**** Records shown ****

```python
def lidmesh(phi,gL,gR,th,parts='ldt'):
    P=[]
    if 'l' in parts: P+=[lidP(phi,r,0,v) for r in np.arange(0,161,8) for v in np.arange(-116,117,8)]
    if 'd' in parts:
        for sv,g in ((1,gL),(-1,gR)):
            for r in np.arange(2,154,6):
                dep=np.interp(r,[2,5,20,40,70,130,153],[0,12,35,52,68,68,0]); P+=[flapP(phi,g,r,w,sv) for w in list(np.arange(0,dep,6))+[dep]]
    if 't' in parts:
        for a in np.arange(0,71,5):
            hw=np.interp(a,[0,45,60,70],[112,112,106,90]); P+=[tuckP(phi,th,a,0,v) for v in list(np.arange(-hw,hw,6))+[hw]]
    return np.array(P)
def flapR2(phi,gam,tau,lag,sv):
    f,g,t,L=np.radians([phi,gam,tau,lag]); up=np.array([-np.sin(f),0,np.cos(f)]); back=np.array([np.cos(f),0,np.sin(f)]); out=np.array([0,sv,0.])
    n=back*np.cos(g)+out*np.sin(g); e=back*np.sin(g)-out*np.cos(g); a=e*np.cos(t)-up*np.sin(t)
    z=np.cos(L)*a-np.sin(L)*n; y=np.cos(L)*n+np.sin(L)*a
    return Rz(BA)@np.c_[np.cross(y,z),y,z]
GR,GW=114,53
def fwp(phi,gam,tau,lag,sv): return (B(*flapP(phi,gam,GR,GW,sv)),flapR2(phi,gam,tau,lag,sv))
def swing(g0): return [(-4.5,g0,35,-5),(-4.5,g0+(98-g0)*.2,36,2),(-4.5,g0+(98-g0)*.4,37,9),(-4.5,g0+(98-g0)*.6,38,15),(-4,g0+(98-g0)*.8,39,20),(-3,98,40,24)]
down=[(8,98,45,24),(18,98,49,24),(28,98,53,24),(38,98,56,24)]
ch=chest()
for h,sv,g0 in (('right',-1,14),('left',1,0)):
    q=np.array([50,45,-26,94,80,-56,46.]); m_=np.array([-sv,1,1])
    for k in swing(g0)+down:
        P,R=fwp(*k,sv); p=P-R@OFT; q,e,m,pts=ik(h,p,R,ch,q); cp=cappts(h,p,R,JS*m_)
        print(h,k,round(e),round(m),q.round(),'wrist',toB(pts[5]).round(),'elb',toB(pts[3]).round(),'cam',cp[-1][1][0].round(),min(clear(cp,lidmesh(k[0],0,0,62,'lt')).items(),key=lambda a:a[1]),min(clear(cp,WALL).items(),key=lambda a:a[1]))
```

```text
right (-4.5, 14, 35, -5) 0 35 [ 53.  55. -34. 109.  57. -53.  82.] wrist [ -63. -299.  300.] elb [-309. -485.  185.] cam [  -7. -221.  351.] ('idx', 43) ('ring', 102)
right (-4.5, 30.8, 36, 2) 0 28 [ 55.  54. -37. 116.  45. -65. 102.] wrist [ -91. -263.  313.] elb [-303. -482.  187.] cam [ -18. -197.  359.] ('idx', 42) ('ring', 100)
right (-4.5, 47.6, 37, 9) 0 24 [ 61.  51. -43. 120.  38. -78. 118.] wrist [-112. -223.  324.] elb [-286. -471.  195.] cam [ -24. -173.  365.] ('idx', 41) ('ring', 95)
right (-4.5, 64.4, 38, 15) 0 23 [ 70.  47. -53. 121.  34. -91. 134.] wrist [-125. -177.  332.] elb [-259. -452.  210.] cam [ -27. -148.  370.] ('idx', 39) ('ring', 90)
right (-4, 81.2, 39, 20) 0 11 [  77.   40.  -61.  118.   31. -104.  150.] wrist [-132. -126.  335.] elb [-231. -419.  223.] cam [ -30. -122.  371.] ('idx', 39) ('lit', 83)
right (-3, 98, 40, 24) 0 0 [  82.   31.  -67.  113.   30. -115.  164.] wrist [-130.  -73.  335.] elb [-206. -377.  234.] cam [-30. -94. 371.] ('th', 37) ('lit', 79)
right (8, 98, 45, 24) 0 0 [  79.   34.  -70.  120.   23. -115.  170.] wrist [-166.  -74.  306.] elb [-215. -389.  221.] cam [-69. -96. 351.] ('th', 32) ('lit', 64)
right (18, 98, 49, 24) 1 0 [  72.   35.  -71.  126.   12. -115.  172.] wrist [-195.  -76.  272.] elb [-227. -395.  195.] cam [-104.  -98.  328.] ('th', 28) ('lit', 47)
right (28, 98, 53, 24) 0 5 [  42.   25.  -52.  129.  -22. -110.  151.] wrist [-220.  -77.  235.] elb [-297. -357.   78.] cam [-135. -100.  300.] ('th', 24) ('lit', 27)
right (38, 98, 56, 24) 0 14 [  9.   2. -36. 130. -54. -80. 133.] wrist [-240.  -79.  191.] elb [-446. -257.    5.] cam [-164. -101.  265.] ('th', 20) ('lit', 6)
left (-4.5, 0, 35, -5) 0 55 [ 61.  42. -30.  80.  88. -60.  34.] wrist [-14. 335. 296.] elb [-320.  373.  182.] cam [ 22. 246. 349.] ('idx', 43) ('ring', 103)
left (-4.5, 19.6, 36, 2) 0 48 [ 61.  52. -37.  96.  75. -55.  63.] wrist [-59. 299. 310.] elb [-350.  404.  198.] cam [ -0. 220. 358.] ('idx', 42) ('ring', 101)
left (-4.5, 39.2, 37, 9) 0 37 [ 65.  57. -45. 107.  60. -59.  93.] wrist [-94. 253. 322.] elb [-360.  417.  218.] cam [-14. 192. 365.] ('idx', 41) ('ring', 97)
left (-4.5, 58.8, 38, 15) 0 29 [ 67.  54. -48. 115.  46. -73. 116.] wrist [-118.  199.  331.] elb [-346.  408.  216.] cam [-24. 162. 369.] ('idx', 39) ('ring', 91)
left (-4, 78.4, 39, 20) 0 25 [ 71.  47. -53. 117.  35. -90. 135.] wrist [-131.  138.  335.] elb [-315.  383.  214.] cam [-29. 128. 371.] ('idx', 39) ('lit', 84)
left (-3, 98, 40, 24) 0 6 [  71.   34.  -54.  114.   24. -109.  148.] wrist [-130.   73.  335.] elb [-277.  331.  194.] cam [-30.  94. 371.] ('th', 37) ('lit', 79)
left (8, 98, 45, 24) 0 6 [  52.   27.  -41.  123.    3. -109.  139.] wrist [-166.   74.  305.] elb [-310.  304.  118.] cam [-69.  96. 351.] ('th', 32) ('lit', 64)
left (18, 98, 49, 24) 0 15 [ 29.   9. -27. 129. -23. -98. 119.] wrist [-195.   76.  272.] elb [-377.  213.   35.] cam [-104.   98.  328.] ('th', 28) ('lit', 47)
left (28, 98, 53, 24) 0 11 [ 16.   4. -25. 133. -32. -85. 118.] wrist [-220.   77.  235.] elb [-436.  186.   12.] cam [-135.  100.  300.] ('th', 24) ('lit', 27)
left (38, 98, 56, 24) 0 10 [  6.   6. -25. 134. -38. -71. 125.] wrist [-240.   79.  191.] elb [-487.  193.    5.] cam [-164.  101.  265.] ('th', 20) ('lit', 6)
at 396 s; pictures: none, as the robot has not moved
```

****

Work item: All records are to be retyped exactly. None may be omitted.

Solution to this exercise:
```python
def lidmesh(phi,gL,gR,th,parts='ldt'):
    P=[]
    if 'l' in parts: P+=[lidP(phi,r,0,v) for r in np.arange(0,161,8) for v in np.arange(-116,117,8)]
    if 'd' in parts:
        for sv,g in ((1,gL),(-1,gR)):
            for r in np.arange(2,154,6):
                dep=np.interp(r,[2,5,20,40,70,130,153],[0,12,35,52,68,68,0]); P+=[flapP(phi,g,r,w,sv) for w in list(np.arange(0,dep,6))+[dep]]
    if 't' in parts:
        for a in np.arange(0,71,5):
            hw=np.interp(a,[0,45,60,70],[112,112,106,90]); P+=[tuckP(phi,th,a,0,v) for v in list(np.arange(-hw,hw,6))+[hw]]
    return np.array(P)
def flapR2(phi,gam,tau,lag,sv):
    f,g,t,L=np.radians([phi,gam,tau,lag]); up=np.array([-np.sin(f),0,np.cos(f)]); back=np.array([np.cos(f),0,np.sin(f)]); out=np.array([0,sv,0.])
    n=back*np.cos(g)+out*np.sin(g); e=back*np.sin(g)-out*np.cos(g); a=e*np.cos(t)-up*np.sin(t)
    z=np.cos(L)*a-np.sin(L)*n; y=np.cos(L)*n+np.sin(L)*a
    return Rz(BA)@np.c_[np.cross(y,z),y,z]
GR,GW=114,53
def fwp(phi,gam,tau,lag,sv): return (B(*flapP(phi,gam,GR,GW,sv)),flapR2(phi,gam,tau,lag,sv))
def swing(g0): return [(-4.5,g0,35,-5),(-4.5,g0+(98-g0)*.2,36,2),(-4.5,g0+(98-g0)*.4,37,9),(-4.5,g0+(98-g0)*.6,38,15),(-4,g0+(98-g0)*.8,39,20),(-3,98,40,24)]
down=[(8,98,45,24),(18,98,49,24),(28,98,53,24),(38,98,56,24)]
ch=chest()
for h,sv,g0 in (('right',-1,14),('left',1,0)):
    q=np.array([50,45,-26,94,80,-56,46.]); m_=np.array([-sv,1,1])
    for k in swing(g0)+down:
        P,R=fwp(*k,sv); p=P-R@OFT; q,e,m,pts=ik(h,p,R,ch,q); cp=cappts(h,p,R,JS*m_)
        print(h,k,round(e),round(m),q.round(),'wrist',toB(pts[5]).round(),'elb',toB(pts[3]).round(),'cam',cp[-1][1][0].round(),min(clear(cp,lidmesh(k[0],0,0,62,'lt')).items(),key=lambda a:a[1]),min(clear(cp,WALL).items(),key=lambda a:a[1]))
```

```text
right (-4.5, 14, 35, -5) 0 35 [ 53.  55. -34. 109.  57. -53.  82.] wrist [ -63. -299.  300.] elb [-309. -485.  185.] cam [  -7. -221.  351.] ('idx', 43) ('ring', 102)
right (-4.5, 30.8, 36, 2) 0 28 [ 55.  54. -37. 116.  45. -65. 102.] wrist [ -91. -263.  313.] elb [-303. -482.  187.] cam [ -18. -197.  359.] ('idx', 42) ('ring', 100)
right (-4.5, 47.6, 37, 9) 0 24 [ 61.  51. -43. 120.  38. -78. 118.] wrist [-112. -223.  324.] elb [-286. -471.  195.] cam [ -24. -173.  365.] ('idx', 41) ('ring', 95)
right (-4.5, 64.4, 38, 15) 0 23 [ 70.  47. -53. 121.  34. -91. 134.] wrist [-125. -177.  332.] elb [-259. -452.  210.] cam [ -27. -148.  370.] ('idx', 39) ('ring', 90)
right (-4, 81.2, 39, 20) 0 11 [  77.   40.  -61.  118.   31. -104.  150.] wrist [-132. -126.  335.] elb [-231. -419.  223.] cam [ -30. -122.  371.] ('idx', 39) ('lit', 83)
right (-3, 98, 40, 24) 0 0 [  82.   31.  -67.  113.   30. -115.  164.] wrist [-130.  -73.  335.] elb [-206. -377.  234.] cam [-30. -94. 371.] ('th', 37) ('lit', 79)
right (8, 98, 45, 24) 0 0 [  79.   34.  -70.  120.   23. -115.  170.] wrist [-166.  -74.  306.] elb [-215. -389.  221.] cam [-69. -96. 351.] ('th', 32) ('lit', 64)
right (18, 98, 49, 24) 1 0 [  72.   35.  -71.  126.   12. -115.  172.] wrist [-195.  -76.  272.] elb [-227. -395.  195.] cam [-104.  -98.  328.] ('th', 28) ('lit', 47)
right (28, 98, 53, 24) 0 5 [  42.   25.  -52.  129.  -22. -110.  151.] wrist [-220.  -77.  235.] elb [-297. -357.   78.] cam [-135. -100.  300.] ('th', 24) ('lit', 27)
right (38, 98, 56, 24) 0 14 [  9.   2. -36. 130. -54. -80. 133.] wrist [-240.  -79.  191.] elb [-446. -257.    5.] cam [-164. -101.  265.] ('th', 20) ('lit', 6)
left (-4.5, 0, 35, -5) 0 55 [ 61.  42. -30.  80.  88. -60.  34.] wrist [-14. 335. 296.] elb [-320.  373.  182.] cam [ 22. 246. 349.] ('idx', 43) ('ring', 103)
left (-4.5, 19.6, 36, 2) 0 48 [ 61.  52. -37.  96.  75. -55.  63.] wrist [-59. 299. 310.] elb [-350.  404.  198.] cam [ -0. 220. 358.] ('idx', 42) ('ring', 101)
left (-4.5, 39.2, 37, 9) 0 37 [ 65.  57. -45. 107.  60. -59.  93.] wrist [-94. 253. 322.] elb [-360.  417.  218.] cam [-14. 192. 365.] ('idx', 41) ('ring', 97)
left (-4.5, 58.8, 38, 15) 0 29 [ 67.  54. -48. 115.  46. -73. 116.] wrist [-118.  199.  331.] elb [-346.  408.  216.] cam [-24. 162. 369.] ('idx', 39) ('ring', 91)
left (-4, 78.4, 39, 20) 0 25 [ 71.  47. -53. 117.  35. -90. 135.] wrist [-131.  138.  335.] elb [-315.  383.  214.] cam [-29. 128. 371.] ('idx', 39) ('lit', 84)
left (-3, 98, 40, 24) 0 6 [  71.   34.  -54.  114.   24. -109.  148.] wrist [-130.   73.  335.] elb [-277.  331.  194.] cam [-30.  94. 371.] ('th', 37) ('lit', 79)
left (8, 98, 45, 24) 0 6 [  52.   27.  -41.  123.    3. -109.  139.] wrist [-166.   74.  305.] elb [-310.  304.  118.] cam [-69.  96. 351.] ('th', 32) ('lit', 64)
left (18, 98, 49, 24) 0 15 [ 29.   9. -27. 129. -23. -98. 119.] wrist [-195.   76.  272.] elb [-377.  213.   35.] cam [-104.   98.  328.] ('th', 28) ('lit', 47)
left (28, 98, 53, 24) 0 11 [ 16.   4. -25. 133. -32. -85. 118.] wrist [-220.   77.  235.] elb [-436.  186.   12.] cam [-135.  100.  300.] ('th', 24) ('lit', 27)
left (38, 98, 56, 24) 0 10 [  6.   6. -25. 134. -38. -71. 125.] wrist [-240.   79.  191.] elb [-487.  193.    5.] cam [-164.  101.  265.] ('th', 20) ('lit', 6)
at 396 s; pictures: none, as the robot has not moved
```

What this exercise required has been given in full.